2005年1月23日
原口一博国会通信(146) DIGITAL SYOKASONJYUKU
平成16年度補正予算フレーム
数字の語る真実
第162通常国会が開会しました。平成16年度補正予算は、総額4兆7678億円でそのうち災害対策費は、1兆3618億円です。災害対策費のうちわけも公共事業等の追加が1兆2384億円で、そのうち一般公共事業関係や施設費等で3800億円を超える歳出予算案です。

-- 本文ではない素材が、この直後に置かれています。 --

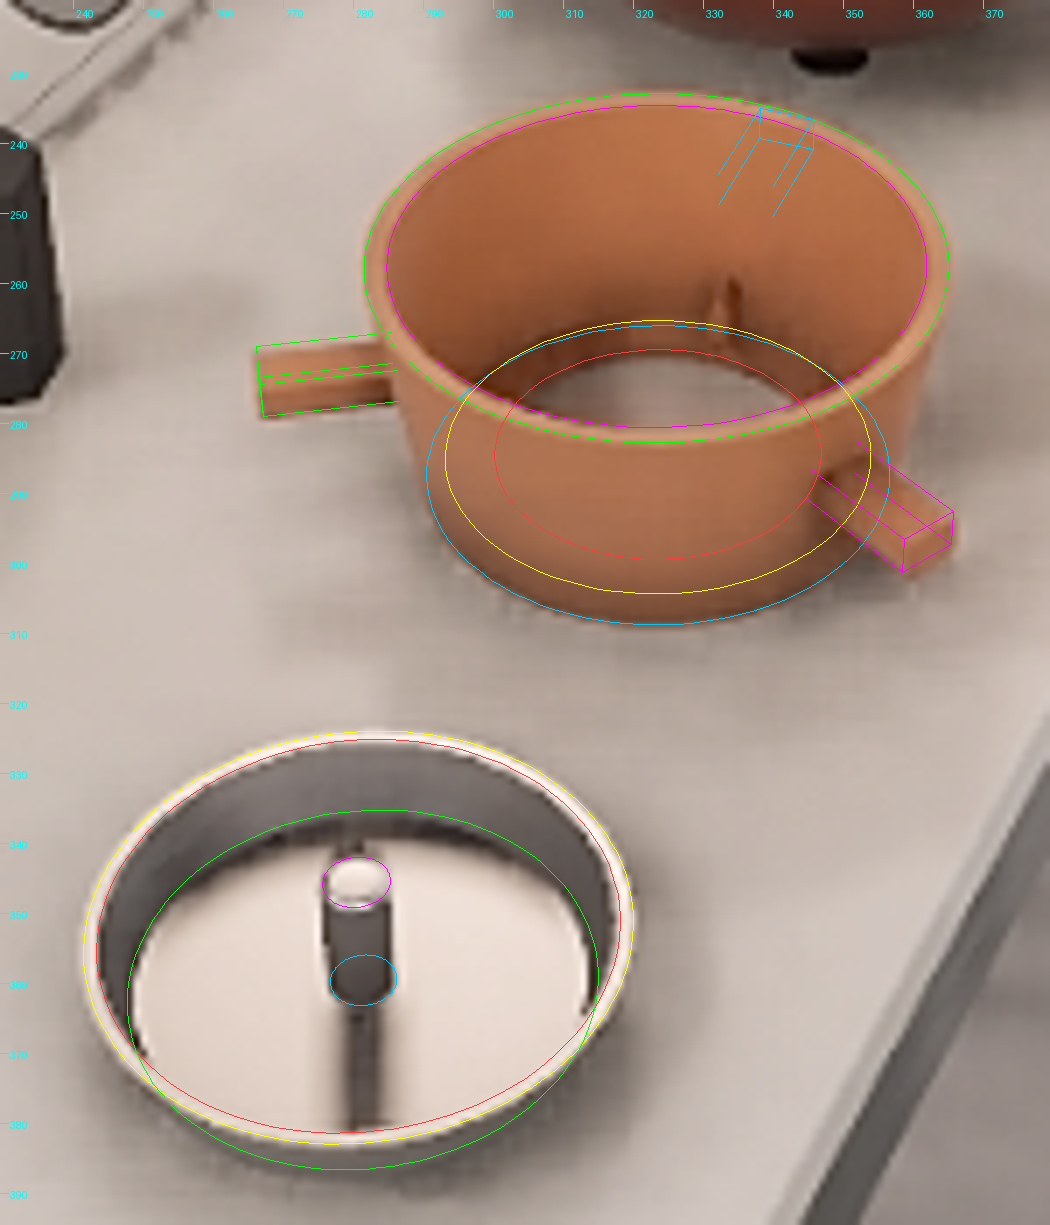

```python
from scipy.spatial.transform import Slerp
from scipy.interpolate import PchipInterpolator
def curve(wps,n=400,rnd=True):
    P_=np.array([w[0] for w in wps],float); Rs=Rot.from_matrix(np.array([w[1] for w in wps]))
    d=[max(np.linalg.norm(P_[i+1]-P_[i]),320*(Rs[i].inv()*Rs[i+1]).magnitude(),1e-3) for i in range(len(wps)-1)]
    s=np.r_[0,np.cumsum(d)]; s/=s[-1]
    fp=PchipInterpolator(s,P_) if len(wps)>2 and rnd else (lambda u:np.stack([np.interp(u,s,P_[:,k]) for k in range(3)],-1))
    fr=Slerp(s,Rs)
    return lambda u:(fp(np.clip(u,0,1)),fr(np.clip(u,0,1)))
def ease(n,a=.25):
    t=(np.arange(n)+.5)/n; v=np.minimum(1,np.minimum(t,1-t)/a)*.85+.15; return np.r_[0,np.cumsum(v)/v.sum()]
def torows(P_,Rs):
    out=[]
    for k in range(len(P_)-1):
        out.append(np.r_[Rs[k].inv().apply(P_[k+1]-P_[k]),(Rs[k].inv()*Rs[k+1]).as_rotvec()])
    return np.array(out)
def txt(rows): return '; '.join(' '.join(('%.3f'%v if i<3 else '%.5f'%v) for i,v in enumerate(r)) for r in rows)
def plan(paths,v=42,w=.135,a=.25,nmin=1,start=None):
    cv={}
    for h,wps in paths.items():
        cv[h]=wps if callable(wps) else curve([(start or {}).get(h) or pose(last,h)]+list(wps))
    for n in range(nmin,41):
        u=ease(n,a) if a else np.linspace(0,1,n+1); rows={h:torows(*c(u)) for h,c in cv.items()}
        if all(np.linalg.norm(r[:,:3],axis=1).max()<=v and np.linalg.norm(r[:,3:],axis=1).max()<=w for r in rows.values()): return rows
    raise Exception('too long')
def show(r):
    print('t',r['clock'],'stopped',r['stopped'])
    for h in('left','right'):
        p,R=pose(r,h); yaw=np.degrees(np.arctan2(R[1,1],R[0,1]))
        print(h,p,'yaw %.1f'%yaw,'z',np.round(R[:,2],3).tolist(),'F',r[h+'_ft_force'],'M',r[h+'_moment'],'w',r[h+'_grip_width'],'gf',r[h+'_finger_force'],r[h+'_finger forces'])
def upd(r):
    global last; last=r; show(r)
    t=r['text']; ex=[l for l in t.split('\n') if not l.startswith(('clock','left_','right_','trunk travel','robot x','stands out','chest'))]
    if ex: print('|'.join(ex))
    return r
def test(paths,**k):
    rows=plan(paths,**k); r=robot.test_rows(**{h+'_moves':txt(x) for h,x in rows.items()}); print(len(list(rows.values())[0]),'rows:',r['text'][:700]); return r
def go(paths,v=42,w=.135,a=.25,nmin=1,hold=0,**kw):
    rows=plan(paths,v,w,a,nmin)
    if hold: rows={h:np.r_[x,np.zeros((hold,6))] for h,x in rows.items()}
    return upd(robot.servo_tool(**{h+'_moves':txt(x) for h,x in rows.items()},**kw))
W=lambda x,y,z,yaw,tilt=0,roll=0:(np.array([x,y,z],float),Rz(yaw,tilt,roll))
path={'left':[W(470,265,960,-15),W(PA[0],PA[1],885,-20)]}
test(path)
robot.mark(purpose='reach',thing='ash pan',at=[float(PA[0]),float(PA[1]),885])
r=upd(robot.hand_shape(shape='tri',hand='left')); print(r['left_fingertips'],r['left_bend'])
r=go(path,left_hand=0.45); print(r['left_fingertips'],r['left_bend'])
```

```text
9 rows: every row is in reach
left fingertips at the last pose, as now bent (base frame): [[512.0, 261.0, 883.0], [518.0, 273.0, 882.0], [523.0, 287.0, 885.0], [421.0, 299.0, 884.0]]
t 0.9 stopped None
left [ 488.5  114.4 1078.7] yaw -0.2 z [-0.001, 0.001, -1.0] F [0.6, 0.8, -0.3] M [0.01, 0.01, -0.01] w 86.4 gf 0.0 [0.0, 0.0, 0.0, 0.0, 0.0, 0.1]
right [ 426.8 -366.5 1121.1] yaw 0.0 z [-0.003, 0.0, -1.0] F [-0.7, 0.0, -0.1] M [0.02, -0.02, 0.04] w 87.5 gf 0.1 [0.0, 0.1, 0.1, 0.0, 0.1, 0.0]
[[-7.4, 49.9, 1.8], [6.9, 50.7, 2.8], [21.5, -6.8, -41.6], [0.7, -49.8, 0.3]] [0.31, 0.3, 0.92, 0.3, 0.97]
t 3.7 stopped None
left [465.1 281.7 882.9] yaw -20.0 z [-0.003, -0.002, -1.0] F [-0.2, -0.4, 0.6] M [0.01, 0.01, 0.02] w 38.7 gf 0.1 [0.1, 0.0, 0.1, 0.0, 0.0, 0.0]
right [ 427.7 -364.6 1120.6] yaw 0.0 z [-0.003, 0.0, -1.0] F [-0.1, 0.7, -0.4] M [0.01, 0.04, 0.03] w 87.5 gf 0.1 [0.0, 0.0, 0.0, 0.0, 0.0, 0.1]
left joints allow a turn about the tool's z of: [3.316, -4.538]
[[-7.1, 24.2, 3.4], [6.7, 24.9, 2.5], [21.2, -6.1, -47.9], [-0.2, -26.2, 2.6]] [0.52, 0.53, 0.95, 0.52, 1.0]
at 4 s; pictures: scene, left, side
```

財務省の説明では、補正フレームのポイントは以下の3点だということです。
(1)災害対策に万全を期す。(2)その他の義務的経費などやむを得ざる追加財政需要に対応する予算に限る(3)新規国債発行はしない。平成15年度補正予算案は、経済対策を盛り込まない14年ぶり予算でしたが、平成16年度補正予算案も引き続き経済対策をもりこまないものとなっている(財務省)という説明でした。
「税収の増額補正で2.3兆円程度あり、そのうち、0.7兆円が地方に回る計算です。中央政府の分の増額補正にほぼ見合う形で災害対策が予算計上している。」「15年度決算剰余金が1兆を超え、国債整理基金へ2分の1を越える部分(1兆3,903億円 財政法6条)を繰り入れることを5年ぶりに行う。」との説明もありました。

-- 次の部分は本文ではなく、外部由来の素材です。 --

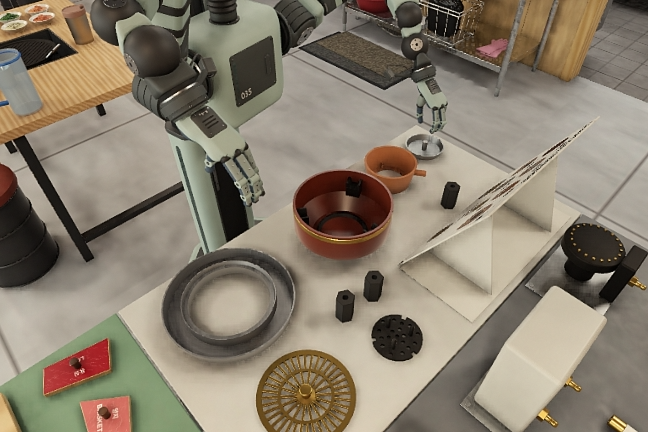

被災者生活支援法(昨年の臨時国会に民主党改正案を提出するも成立せず。)に基づく経費は限定的な同法の枠内を越えていません。
義務的経費等の追加は、9、586億円で、その他の経費として国際分担金及び拠出金、中所企業金融公庫出資金等、行刑施設緊急整備費が計上されています。

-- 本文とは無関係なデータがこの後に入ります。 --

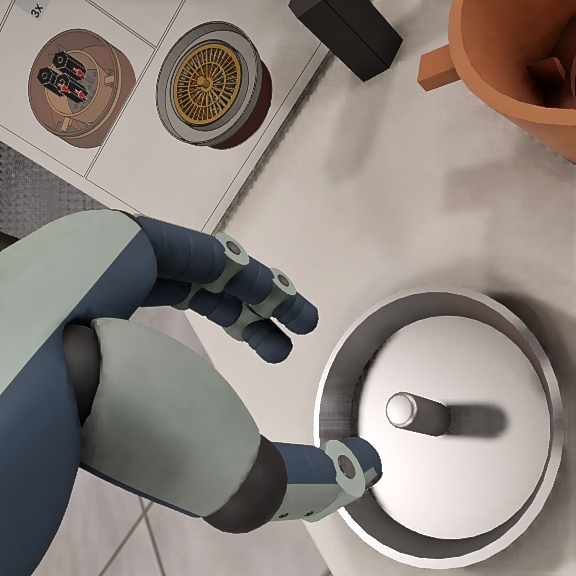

NTT―B事業償還時補助が8、642億円、歳出の項目に立っています。15年度決算の剰余金などを活用して前倒し補助し、将来の国債発行抑制をねらっています。小渕内閣の時に大量発行された国債の償還のピークが2008年におとずれます。償還する国債を平準化しなければ、大きな財政赤字の重荷に耐えられません。
地方交付税交付金は、1兆1,686億円ですが、「三位一体改革」の実像は、驚くほど伝わっていません。官僚機構が提出する書類は、但し書きのところに真実が隠されていることがあります。公債金は、歳入フレームで見る限り、横棒が引かれています。しかし、脚注をみれば、公債金の内訳として建設公債の増、特例公債の減と記されています。
自衛隊のサマワへの派遣延長に伴う部分は予備費をあてることを決定しています。派遣予算の実態が伝わってくるに従い、ここでも数字の語る真実に驚きを隠せません。この通常国会で「依存と分配の政治」に引導を渡すためにも、数字の語る真実をしっかりと明らかにしたいと思います。